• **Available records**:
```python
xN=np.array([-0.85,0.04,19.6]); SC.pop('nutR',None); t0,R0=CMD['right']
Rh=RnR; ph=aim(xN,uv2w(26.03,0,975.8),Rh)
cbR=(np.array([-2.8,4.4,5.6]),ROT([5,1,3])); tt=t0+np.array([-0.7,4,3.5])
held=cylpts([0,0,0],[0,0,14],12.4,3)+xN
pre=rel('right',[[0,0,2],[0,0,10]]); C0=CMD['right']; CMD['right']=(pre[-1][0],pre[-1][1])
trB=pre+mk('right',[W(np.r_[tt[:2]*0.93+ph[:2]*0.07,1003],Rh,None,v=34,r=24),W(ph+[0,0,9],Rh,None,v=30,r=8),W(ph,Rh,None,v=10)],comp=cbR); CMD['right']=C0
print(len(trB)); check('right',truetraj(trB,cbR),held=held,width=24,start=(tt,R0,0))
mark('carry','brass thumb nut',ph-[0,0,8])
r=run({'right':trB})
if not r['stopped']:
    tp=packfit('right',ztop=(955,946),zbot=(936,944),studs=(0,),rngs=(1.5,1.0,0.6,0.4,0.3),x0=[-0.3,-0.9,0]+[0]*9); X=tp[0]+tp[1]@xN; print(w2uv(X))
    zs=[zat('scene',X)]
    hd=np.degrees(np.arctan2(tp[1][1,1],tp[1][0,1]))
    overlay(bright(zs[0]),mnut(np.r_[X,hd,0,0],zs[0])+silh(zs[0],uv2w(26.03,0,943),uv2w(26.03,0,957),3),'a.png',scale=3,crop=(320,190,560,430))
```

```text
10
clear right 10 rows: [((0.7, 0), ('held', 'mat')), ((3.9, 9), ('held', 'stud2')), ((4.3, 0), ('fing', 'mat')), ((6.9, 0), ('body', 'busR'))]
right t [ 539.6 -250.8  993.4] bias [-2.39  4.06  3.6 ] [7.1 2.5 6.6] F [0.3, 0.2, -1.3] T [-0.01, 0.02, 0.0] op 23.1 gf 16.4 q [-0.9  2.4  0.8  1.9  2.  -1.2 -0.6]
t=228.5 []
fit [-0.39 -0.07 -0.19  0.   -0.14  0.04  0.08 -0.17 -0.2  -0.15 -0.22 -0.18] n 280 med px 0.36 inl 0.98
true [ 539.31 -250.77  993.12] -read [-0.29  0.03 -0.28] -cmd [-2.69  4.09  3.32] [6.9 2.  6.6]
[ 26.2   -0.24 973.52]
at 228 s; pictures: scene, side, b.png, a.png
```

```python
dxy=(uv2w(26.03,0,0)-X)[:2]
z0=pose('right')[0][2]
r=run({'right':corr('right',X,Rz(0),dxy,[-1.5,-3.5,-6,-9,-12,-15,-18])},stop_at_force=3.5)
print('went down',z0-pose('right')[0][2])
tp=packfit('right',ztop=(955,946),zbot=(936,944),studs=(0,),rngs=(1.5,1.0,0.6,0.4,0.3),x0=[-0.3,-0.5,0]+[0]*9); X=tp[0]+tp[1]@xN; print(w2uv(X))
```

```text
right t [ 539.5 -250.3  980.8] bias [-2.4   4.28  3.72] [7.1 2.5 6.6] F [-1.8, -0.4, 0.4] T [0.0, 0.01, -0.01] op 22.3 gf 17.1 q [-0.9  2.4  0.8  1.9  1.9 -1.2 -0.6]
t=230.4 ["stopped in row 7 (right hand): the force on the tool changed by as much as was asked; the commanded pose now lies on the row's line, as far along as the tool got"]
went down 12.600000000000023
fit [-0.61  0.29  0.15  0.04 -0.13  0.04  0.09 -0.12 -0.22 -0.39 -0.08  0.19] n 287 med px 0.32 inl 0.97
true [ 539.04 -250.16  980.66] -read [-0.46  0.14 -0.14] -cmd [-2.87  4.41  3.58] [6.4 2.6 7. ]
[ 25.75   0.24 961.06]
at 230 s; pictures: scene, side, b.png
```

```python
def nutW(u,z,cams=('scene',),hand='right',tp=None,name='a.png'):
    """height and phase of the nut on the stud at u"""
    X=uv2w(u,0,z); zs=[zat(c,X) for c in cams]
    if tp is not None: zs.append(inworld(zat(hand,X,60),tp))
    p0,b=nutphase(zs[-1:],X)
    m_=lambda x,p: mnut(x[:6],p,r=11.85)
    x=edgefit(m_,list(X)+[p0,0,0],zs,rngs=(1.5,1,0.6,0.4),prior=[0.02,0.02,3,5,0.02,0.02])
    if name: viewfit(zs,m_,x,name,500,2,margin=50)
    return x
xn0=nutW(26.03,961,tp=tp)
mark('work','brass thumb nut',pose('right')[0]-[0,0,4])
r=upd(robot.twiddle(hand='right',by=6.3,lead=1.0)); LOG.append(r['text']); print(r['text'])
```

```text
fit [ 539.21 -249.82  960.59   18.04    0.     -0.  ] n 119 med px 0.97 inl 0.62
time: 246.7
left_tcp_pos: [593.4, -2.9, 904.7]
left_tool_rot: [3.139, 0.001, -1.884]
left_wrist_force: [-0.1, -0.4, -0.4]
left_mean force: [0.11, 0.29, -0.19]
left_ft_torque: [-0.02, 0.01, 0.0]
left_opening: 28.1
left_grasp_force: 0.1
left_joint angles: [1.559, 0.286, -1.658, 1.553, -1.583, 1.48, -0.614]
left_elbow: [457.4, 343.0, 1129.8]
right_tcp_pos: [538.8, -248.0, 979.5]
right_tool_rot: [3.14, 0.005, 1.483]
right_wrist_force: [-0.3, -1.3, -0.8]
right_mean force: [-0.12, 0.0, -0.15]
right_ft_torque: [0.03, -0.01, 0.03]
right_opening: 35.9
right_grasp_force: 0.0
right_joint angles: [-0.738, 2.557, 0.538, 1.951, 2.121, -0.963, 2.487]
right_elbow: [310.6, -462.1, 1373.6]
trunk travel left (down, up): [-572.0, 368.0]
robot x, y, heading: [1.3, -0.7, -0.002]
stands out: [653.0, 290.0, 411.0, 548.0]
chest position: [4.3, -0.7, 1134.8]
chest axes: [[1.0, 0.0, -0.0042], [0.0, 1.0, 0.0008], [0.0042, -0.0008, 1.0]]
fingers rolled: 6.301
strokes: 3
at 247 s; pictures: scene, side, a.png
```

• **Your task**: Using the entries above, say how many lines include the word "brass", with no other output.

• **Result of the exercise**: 2